Ojalá su relación con Pedro estuviera tan exenta de preocupaciones como la que mantenía con sus hijos.


—Entonces lánzate. Es perfecto. ¿O acaso crees que podrías mantener una relación tan prometedora con alguno de tus compañeros de trabajo?


—No, pero…


—Hombres. Todo lo que ellos pueden hacer, Paula lo hará aún mejor. Sin embargo, tus dudas no tienen nada que ver con tu carrera, reconócelo al menos.
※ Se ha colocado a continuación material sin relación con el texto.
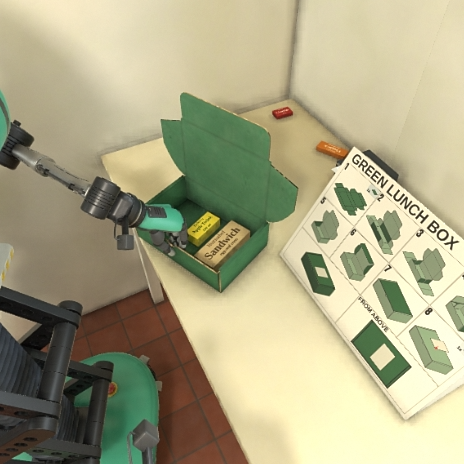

Lo que pasa es que tienes miedo. ¿Cómo piensas encontrar a Don Perfecto si ni siquiera te atreves a aprovechar la oportunidad cuando esta se presenta delante de tus narices? Podría ser él, Paula Esther. Pedro es todo lo que has estado esperando, ¿no es verdad?


Nada más cierto. Pero puede que a él no le hiciera gracia enredarse con su editora, por muy colada por él que estuviera, ya que de su buen juicio dependía, en última instancia, el que no fuera despedido de la revista. Paula apretó los labios y frunció el entrecejo.


—Relájate —le aconsejó Flasher cariñosamente—, déjate llevar, a ver qué pasa. Puedes hacerlo, tomatelo si quieres como un desafío. Y deja de morderte las uñas —le regañó dándole un manotazo.


—Y tú no me agobies —protestó Paula.


—No te estoy diciendo que te lances, solo que te dejes llevar, que levantes un poco la guardia.


Paula se mordió el labio nerviosa. Le hubiera gustado refutar los argumentos de su amigo, pero no podía. Y tampoco podía seguir sus consejos.


—Sé que me arrepentiré si te hago caso.


—Muñeca, solo te arrepentirás si dejas pasar esta oportunidad. De todo se aprende en esta vida, y, en lo que a sexo se refiere, tú estás en el parvulario.


—¡Exagerado! No soy tan mala…


—Pues demuéstramelo —dijo Flasher, y sin añadir nada más, puso el coche en marcha y se fue.


Sin niños. Sin Flasher. Pedro y ella pasarían solos el resto del día… y de la noche. Paula sintió una punzada en el pecho, mezcla de nerviosismo y anticipación, tan fuerte que casi le hizo gritar. Para evitarlo, se metió en la boca el dedo meñique y empezó a mordisquearse la uña. Tenía que mostrarse firme, guardar las distancias.


Se ruborizó hasta la raíz del pelo al darse cuenta de que Pedro se dirigía hacia ella.


—Te noto un poco acalorada. Si quieres, dejamos lo de la bolera para otro día.


—Nada de eso —replicó Paula inmediatamente.


 A decir verdad, estaba dispuesta a aceptar cualquier plan que él le propusiera. Cualquier cosa con tal de prolongar aquel día y retrasar lo más posible el regreso a la casa vacía.